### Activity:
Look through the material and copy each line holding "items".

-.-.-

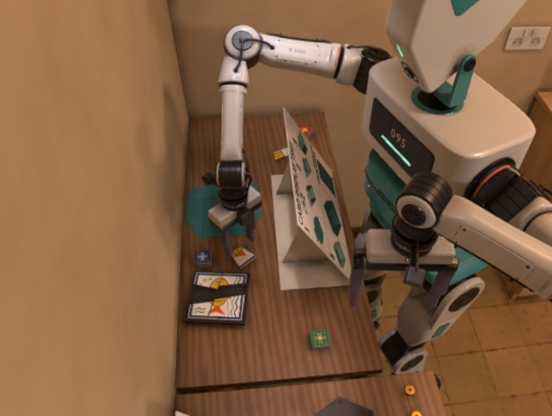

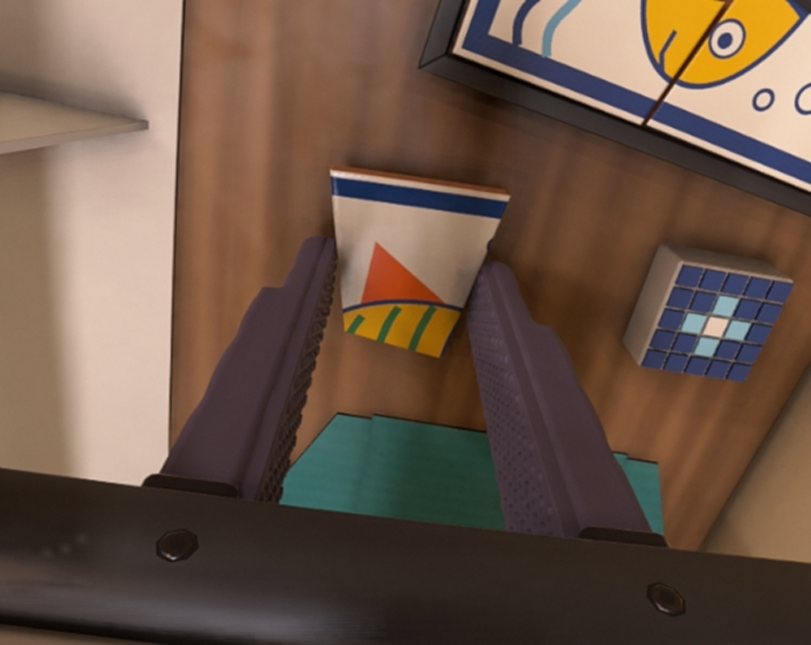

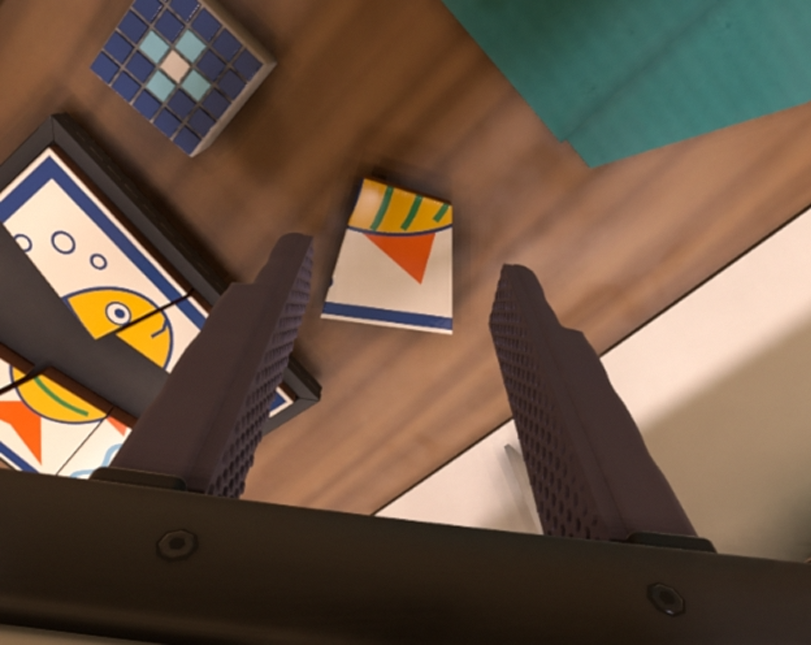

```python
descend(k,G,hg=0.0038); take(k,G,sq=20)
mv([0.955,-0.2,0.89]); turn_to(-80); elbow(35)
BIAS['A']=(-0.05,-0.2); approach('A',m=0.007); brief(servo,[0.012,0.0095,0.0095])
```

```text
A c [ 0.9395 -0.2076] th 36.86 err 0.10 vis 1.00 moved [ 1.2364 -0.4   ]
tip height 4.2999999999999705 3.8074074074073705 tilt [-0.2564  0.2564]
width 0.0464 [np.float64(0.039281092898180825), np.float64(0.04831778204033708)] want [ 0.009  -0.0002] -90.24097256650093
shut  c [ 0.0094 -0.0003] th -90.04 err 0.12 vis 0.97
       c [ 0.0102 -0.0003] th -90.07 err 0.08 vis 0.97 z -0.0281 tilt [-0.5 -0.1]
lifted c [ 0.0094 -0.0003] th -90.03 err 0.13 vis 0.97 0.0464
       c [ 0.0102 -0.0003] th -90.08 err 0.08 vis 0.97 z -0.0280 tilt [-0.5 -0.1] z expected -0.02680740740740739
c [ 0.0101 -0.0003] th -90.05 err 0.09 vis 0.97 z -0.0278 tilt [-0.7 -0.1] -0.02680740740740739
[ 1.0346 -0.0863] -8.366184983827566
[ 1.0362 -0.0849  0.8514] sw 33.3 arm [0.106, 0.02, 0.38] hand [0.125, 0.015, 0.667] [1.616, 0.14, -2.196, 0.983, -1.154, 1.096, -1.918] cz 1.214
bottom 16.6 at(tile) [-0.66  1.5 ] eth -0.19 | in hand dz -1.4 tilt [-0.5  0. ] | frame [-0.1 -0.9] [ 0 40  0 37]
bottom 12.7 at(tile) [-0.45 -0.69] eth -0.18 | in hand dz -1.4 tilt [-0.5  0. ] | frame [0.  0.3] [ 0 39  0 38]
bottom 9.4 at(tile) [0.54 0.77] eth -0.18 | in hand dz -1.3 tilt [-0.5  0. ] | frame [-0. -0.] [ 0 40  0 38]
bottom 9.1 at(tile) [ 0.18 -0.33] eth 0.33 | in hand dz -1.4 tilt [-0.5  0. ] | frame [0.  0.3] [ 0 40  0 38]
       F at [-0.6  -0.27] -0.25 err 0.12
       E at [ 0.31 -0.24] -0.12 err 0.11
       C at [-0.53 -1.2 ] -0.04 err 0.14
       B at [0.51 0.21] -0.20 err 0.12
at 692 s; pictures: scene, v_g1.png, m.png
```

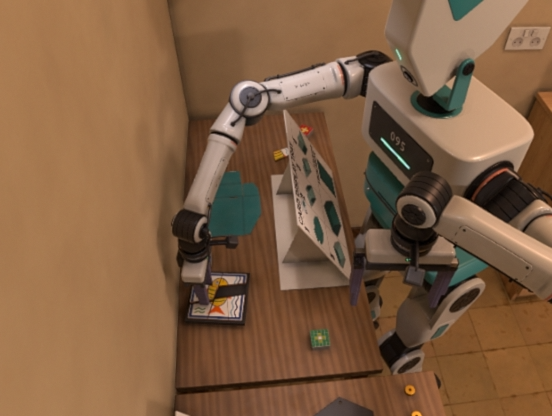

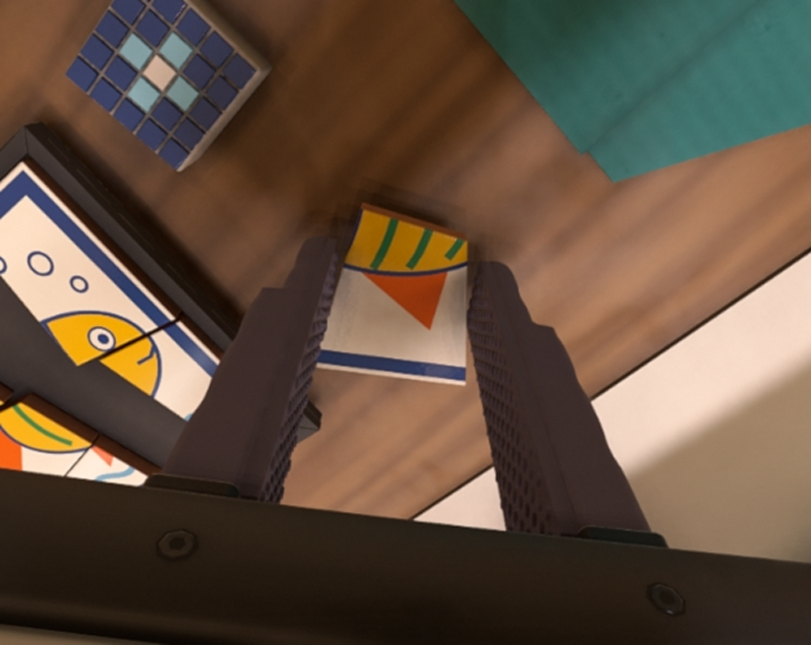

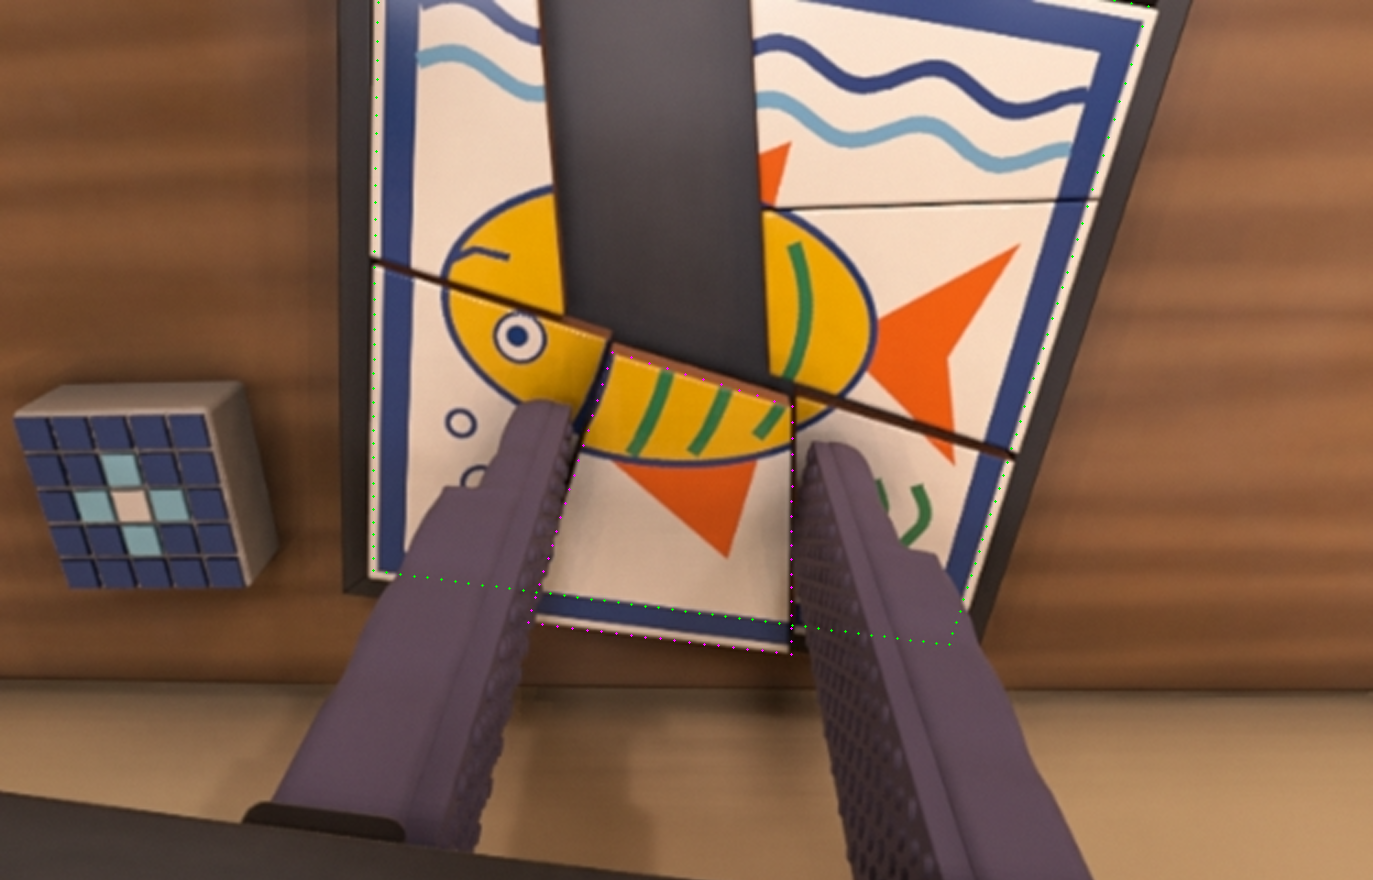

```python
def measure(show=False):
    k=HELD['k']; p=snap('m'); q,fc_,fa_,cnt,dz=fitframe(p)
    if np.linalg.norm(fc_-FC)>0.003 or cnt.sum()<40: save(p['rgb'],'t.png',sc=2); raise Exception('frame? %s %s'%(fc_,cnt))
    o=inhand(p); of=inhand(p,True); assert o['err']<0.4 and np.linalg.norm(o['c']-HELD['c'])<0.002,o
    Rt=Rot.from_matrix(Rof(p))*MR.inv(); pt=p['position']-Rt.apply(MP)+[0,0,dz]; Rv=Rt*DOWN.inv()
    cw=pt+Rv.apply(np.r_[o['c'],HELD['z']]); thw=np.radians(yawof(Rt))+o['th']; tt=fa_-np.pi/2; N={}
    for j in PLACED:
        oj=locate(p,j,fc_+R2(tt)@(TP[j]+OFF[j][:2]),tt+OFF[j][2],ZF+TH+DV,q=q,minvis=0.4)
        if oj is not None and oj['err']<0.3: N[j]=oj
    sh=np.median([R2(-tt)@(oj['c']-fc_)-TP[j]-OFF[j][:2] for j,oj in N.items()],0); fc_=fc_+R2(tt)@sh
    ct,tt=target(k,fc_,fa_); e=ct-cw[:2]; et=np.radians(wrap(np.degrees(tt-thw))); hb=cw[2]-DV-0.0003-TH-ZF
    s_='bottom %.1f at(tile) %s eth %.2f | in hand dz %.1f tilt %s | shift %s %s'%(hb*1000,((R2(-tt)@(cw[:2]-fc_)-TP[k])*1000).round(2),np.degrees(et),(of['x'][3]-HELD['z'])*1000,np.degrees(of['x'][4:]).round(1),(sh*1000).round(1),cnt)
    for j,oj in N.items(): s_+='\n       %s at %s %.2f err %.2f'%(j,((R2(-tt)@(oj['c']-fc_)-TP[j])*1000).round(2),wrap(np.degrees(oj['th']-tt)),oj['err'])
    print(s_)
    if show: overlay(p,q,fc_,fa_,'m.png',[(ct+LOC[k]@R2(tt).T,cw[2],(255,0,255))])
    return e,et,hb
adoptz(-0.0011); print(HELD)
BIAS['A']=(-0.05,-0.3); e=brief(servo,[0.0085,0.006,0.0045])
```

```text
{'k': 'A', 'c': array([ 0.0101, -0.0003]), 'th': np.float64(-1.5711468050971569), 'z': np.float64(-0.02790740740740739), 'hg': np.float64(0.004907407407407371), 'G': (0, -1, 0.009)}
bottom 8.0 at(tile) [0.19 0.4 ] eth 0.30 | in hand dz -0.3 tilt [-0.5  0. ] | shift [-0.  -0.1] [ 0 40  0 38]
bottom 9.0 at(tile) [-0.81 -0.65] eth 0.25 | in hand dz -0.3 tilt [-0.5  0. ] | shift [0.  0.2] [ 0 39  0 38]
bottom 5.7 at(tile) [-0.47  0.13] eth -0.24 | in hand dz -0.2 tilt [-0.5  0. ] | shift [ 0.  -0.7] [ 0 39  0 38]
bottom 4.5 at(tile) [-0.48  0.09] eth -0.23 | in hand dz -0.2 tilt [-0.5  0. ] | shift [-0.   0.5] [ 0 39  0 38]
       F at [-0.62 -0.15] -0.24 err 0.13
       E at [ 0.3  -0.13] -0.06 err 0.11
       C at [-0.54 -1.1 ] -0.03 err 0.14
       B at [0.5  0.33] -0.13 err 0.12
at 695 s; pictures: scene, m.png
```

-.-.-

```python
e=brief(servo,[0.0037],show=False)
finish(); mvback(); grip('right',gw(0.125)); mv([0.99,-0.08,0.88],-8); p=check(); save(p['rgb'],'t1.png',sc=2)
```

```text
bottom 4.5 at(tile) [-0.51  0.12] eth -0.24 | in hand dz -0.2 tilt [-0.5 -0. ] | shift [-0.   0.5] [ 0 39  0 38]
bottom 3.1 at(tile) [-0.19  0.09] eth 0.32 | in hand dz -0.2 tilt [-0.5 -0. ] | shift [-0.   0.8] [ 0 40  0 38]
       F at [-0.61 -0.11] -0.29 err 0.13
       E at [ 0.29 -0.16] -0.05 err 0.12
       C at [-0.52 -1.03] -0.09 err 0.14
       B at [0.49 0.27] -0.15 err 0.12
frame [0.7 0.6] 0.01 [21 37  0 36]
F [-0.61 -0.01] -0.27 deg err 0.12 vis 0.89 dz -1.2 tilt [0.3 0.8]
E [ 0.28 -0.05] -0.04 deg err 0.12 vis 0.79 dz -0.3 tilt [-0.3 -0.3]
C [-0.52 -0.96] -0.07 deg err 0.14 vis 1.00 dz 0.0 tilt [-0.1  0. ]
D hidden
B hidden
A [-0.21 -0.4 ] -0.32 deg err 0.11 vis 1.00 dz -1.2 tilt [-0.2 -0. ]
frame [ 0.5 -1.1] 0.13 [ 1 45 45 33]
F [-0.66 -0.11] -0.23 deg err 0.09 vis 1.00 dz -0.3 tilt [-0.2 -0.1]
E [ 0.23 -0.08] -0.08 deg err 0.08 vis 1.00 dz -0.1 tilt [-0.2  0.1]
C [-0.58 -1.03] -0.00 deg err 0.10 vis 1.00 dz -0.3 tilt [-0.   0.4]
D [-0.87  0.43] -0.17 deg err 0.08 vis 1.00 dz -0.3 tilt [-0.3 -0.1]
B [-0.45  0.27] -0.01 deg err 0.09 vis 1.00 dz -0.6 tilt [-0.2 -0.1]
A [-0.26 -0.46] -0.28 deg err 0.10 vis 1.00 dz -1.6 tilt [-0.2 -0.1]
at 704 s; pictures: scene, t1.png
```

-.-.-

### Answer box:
    sh=np.median([R2(-tt)@(oj['c']-fc_)-TP[j]-OFF[j][:2] for j,oj in N.items()],0); fc_=fc_+R2(tt)@sh
    for j,oj in N.items(): s_+='\n       %s at %s %.2f err %.2f'%(j,((R2(-tt)@(oj['c']-fc_)-TP[j])*1000).round(2),wrap(np.degrees(oj['th']-tt)),oj['err'])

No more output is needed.